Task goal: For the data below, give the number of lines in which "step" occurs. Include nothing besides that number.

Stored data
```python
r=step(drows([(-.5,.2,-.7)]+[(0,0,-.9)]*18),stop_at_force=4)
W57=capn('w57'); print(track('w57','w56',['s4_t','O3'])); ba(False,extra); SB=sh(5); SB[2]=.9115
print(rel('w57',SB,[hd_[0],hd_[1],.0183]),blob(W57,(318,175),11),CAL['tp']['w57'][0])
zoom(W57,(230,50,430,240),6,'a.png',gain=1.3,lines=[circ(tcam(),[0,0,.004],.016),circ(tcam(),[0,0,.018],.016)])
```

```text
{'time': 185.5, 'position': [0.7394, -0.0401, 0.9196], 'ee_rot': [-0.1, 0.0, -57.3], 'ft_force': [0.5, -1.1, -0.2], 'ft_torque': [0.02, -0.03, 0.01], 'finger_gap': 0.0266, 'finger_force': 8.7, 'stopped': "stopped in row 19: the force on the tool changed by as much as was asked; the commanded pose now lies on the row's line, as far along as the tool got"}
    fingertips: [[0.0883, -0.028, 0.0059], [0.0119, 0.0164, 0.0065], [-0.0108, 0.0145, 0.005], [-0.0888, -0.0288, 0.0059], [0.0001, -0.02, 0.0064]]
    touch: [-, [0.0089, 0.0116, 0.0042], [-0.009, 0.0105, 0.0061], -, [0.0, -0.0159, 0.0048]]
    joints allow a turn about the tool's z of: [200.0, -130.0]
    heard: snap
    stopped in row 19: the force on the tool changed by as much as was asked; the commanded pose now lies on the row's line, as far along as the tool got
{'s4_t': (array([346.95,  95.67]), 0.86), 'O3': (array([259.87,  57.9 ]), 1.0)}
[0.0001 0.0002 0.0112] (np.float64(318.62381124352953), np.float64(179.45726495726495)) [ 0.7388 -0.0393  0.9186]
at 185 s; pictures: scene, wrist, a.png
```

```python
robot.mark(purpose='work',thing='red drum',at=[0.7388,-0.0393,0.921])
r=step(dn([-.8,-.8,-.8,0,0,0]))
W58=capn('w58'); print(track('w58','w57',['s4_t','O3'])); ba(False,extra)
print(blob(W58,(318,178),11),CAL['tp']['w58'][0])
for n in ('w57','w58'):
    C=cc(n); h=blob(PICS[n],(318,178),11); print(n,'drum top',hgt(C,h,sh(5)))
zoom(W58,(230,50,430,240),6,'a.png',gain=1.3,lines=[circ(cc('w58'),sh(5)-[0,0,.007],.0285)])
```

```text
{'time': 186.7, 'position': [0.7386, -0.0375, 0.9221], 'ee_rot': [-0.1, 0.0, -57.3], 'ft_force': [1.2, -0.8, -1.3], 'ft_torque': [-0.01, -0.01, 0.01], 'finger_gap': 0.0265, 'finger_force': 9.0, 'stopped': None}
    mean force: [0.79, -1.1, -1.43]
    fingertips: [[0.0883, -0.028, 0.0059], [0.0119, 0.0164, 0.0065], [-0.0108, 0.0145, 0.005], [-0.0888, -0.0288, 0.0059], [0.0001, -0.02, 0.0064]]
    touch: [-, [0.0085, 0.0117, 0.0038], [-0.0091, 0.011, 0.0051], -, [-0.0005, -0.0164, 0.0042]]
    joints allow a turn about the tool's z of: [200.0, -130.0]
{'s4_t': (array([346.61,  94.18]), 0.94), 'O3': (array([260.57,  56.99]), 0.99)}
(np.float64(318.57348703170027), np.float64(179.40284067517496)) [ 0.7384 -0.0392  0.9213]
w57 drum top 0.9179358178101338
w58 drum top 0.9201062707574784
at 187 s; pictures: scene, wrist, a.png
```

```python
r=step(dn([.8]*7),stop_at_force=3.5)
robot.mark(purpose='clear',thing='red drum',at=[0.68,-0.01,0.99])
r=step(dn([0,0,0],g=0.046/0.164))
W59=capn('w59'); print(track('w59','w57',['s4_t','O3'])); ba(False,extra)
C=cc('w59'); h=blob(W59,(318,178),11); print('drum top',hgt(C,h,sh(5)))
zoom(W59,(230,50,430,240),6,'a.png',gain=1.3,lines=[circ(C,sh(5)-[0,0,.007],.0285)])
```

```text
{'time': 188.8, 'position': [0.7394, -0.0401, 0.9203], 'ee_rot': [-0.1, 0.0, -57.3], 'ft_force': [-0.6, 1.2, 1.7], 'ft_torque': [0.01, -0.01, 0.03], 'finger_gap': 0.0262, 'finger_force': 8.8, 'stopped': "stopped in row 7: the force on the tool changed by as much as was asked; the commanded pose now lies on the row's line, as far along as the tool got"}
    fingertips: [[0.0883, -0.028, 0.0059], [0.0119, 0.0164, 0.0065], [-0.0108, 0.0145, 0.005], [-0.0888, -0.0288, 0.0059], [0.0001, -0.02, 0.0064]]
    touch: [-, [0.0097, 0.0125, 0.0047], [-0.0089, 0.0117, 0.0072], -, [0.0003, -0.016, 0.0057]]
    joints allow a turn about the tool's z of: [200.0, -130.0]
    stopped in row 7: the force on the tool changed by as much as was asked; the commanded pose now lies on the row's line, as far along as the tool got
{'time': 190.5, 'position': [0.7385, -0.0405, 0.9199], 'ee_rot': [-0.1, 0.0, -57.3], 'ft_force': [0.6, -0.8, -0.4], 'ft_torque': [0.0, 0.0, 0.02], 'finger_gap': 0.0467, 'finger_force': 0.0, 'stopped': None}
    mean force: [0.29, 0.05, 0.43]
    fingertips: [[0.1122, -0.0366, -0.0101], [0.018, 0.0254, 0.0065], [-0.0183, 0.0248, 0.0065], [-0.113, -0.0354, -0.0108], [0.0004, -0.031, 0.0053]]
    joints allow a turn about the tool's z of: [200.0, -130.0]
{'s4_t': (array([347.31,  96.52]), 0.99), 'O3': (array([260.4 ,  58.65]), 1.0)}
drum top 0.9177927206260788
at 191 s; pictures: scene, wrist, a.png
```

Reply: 4